When comparing between the effect of oral and parenteral routes of chemotherapy on cognition functions, we found a significant difference being more with parenteral route (p value 0.16) with highly significant defect in executive part (p value < 0.001). However, most studies stress that drugs that can cross BBB (e.g., methotrexate or 5-fluorouracil) has more detrimental effects on cognition function. It was suggested that cytokines play a dominant role in the neuro-immuno-endocrine processes induced by cancer cells and cytotoxic chemotherapy. Chemotherapeutic agents, which are mostly unable to hybridize the blood-brain barrier (BBB) due to their molecular size, can cause toxicity to the brain indirectly via the pro-inflammatory cytokine pathways. It also was suggested that the accumulation of a combination of drug, rather than some drugs, may enhance the neurotoxicity in cancer patient.
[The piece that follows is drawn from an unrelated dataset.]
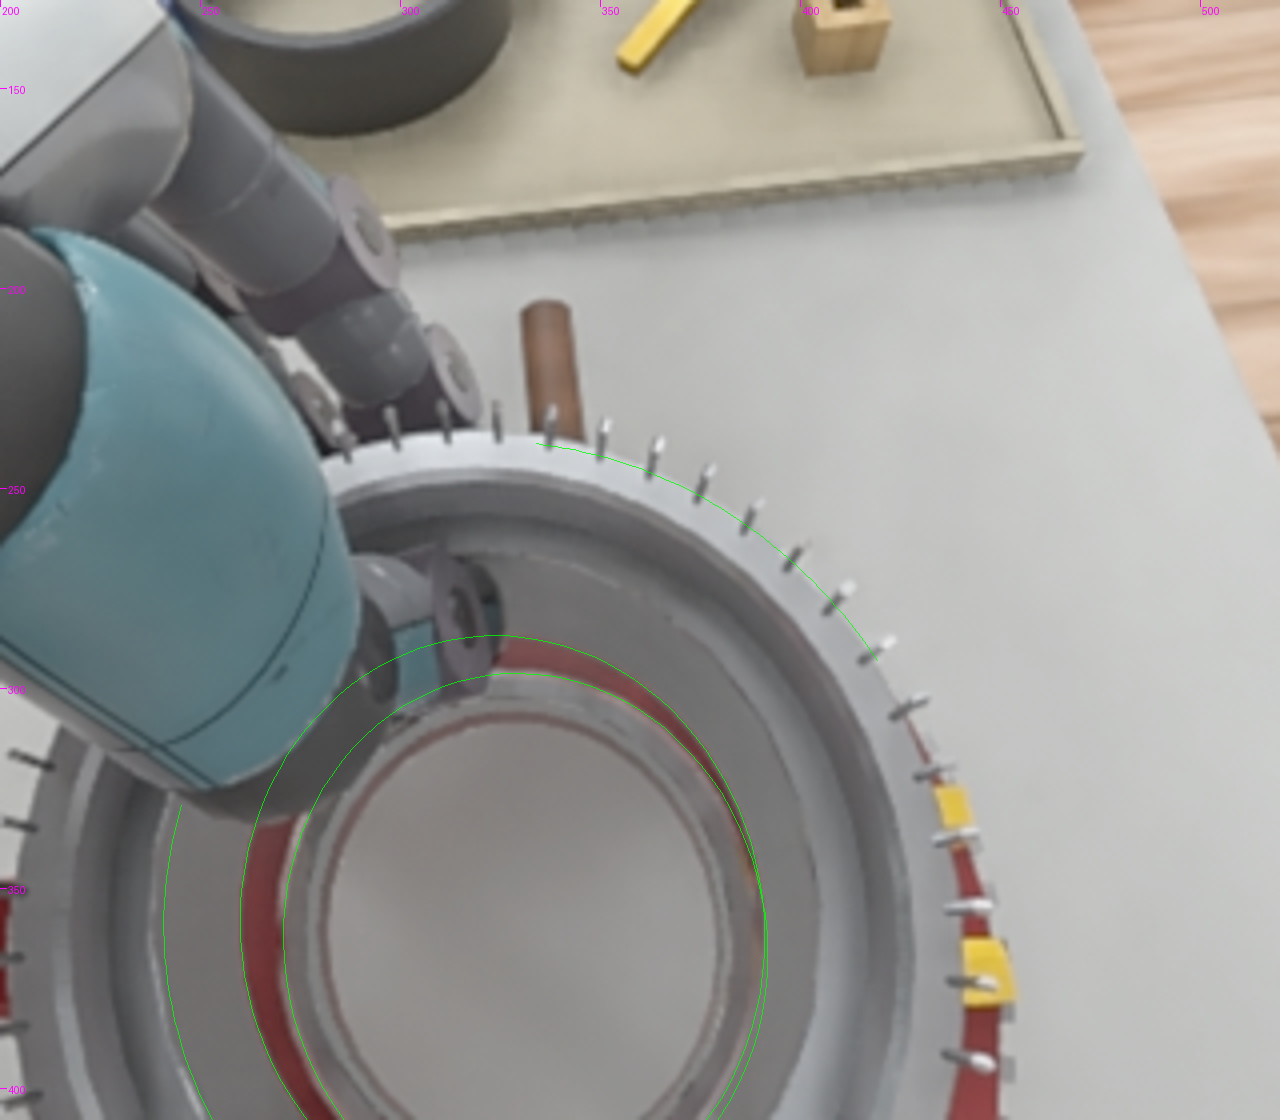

Another point of study was the follow-up assessment after 6 months, and its impingement on chemotherapy-induced cognitive handicap revealed no statistically significant divergence. However, some other studies uncovered that deteriorated cognitive affair in children with cancer could be attributed either to cancer treatments including chemotherapy or to cancer per se as some patients who did not achieve remission had poorer cognitive function [35]; this controversy may be explained by relatively short stop of the study and in need for wide scale of patients. So, further larger, prospective, long-term studies are necessary to definitively assess this impairment.
To summarize, there is a necessary need of more comprehensive neuropsychological tests for specific information about the nature and severity of intellectual dysfunction at different times throughout the distance of the discourse full point and even for long terminus survivors as a second step to provide an improved scene for specific effect related to cognitive dysfunction in patients with hematological malignancies. Besides, studies on big sample distribution are also advised to clarify the role of predisposing variables.
Furthermore, the growth of interference that addresses cognitive late answer is imperative, and intervention studies can be more successfully created to target the actual mechanisms to try and prevent cognitive impairment from occurring and address it once it has happened.